Taking into account that Spain’s balance of payments (BoP) showed last year a 2.3% financing capacity as a percentage of GDP, this means that if the tourism losses are prolonged or visitors drop dramatically during the high season, which has just started, the trade surplus could be in danger.

In this sense, the country could see the end of its historical eight consecutive years with export finance capacity, something that had not happened since the time of developmentalism. Since then, frequent commercial deficits have always been resolved through devaluations or severe adjustment plans.

This explains why Spain has accumulated a huge net external debt (international investment position) by the end of 2019, equivalent to 921 billion euros, which represents 74% of the GDP. That is, 6% less than the previous year. This improvement is due to a better performance of the export industry, which is now at risk due to the collapse of the tourist balance, making it a vulnerable factor to an external financial crisis.

The Bank of Spain itself draws attention to this fact in its annual report on the country’s BoP and recalls that the future evolution of tourism is conditioned by two factors.

On the one hand, due to the “rate of lift of travel restrictions”, and, on the other, due to the risk perception that tourists may have of the pandemic, which could lead “to the adoption of measures of voluntary social distancing by potential tourists “. In other words, the Bank of Spain is doubtful about the country’s ability to regain tourists, especially when other countries that compete with Spain in the sun-and-beach category, such as Greece or Portugal, are showing better health records.

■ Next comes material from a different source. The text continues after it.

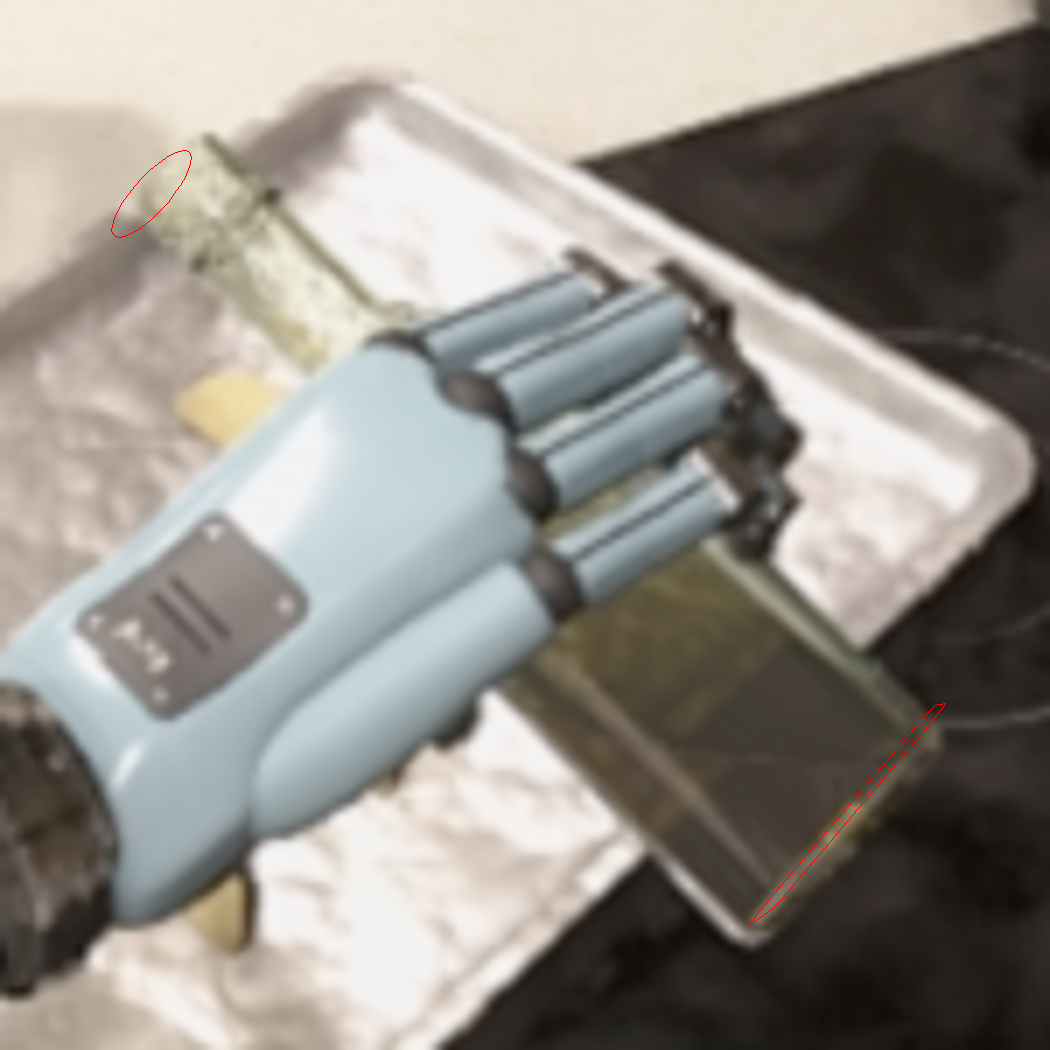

It should also be noted that 83.7 million tourists arrived in Spain last year, and while there is a certain degree of stagnation (a 1.1% increase compared to the previous year), revenues grew threefold (3.2 %), basically by travelers from non-EU countries. In addition, 40 of the 83 million tourists who visited Spain last year were from the United Kingdom (18 million), France and Germany (11 million each). Therefore, Spain is highly dependent on these countries, which have also been heavily affected by the pandemic (less in the case of Germany).

Replacing these tourists by others of different nationalities is, in any case, not likely, since the following markets are made up of Nordic countries, which last year represented for Spain slightly over 5.5 million travelers according to the tourist movement survey.

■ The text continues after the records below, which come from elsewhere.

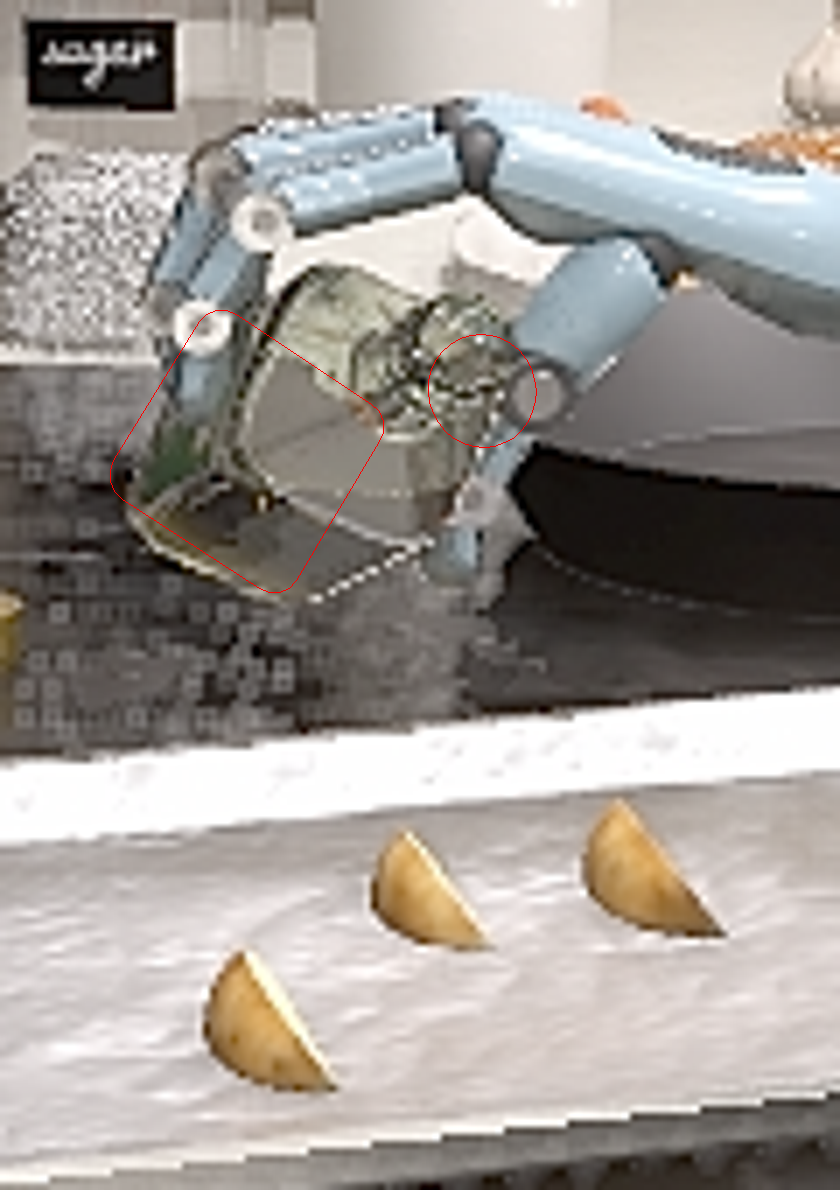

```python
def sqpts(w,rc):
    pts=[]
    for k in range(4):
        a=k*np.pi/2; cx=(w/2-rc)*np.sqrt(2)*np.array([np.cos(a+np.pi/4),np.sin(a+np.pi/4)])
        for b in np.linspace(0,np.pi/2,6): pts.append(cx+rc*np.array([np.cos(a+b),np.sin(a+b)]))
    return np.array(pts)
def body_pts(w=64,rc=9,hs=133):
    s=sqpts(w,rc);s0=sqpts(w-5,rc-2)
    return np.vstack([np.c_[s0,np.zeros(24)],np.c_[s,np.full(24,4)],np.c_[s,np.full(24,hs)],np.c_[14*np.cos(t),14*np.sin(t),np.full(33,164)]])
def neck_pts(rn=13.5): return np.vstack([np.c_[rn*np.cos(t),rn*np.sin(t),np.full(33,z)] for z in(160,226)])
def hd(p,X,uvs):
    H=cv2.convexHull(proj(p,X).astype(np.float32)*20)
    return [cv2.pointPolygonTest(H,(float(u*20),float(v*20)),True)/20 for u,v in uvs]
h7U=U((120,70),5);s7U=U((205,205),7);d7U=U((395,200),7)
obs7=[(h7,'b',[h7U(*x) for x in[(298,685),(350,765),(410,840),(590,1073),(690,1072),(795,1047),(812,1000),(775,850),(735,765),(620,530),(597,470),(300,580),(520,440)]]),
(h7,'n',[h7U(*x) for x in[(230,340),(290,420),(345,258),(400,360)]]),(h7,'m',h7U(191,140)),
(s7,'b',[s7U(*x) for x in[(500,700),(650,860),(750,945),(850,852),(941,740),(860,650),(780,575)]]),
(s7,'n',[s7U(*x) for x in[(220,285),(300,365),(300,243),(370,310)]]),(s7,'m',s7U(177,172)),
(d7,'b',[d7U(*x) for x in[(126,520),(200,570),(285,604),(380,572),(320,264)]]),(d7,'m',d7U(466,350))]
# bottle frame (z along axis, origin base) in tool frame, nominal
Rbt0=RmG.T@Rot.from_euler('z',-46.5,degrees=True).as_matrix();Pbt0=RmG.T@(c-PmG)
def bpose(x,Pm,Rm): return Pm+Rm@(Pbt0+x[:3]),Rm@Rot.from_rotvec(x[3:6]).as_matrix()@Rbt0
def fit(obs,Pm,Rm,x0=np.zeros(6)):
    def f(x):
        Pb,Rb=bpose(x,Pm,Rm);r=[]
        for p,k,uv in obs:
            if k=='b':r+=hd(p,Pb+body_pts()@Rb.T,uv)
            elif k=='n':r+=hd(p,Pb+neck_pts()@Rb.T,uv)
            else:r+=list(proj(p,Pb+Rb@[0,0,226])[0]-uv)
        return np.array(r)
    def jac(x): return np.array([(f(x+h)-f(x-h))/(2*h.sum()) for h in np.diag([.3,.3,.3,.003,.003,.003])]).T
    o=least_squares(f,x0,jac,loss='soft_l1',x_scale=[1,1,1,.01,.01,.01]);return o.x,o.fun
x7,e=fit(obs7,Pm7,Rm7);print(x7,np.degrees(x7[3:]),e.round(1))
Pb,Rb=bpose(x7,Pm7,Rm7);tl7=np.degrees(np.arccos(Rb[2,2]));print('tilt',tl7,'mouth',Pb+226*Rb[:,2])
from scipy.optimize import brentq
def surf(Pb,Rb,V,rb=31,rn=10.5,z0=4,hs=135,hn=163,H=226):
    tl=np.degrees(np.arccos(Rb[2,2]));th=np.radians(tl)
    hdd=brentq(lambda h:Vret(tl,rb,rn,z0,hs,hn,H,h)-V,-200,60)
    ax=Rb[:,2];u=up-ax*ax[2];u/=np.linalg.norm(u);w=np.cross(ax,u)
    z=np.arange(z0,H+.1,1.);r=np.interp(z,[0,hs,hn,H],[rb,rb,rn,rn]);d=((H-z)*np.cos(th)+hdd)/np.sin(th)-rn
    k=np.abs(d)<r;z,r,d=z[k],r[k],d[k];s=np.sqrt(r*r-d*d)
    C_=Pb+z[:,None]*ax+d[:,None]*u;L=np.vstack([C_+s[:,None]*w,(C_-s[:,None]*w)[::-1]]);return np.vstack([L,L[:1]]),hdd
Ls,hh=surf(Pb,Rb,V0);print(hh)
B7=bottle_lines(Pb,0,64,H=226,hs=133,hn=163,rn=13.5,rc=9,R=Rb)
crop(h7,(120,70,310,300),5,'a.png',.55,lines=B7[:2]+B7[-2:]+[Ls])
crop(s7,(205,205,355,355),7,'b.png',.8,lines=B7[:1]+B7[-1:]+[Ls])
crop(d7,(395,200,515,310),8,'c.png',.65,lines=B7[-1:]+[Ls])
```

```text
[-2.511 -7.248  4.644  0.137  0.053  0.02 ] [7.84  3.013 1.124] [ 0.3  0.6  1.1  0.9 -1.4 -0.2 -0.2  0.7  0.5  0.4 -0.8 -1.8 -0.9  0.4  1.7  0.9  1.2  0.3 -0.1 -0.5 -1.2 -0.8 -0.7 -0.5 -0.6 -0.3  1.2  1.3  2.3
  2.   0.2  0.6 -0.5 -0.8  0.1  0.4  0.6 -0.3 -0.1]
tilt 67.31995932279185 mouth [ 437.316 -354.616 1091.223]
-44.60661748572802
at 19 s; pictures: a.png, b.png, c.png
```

For Spain, the season between June and September is crucial. Of the almost 84 million arrivals of 2019, over 38 million crossed the border in the middle months of the year, when, unfortunately, the pandemic will still be an issue. Some experts believe that this is the reason why the Spanish government, aware of the impact this has on the economy, decided to accelerate the different phases of the de-escalation plan.

The announcement is not a surprise when taking into account that tourism (in terms of GDP and including GNP) generated 147,946 million euros in 2018, which represents 12.3% of the GDP. As for employment, tourism, directly and indirectly, employs 2.62 million people; in other words, 12.7% of Spain’s total population of employees.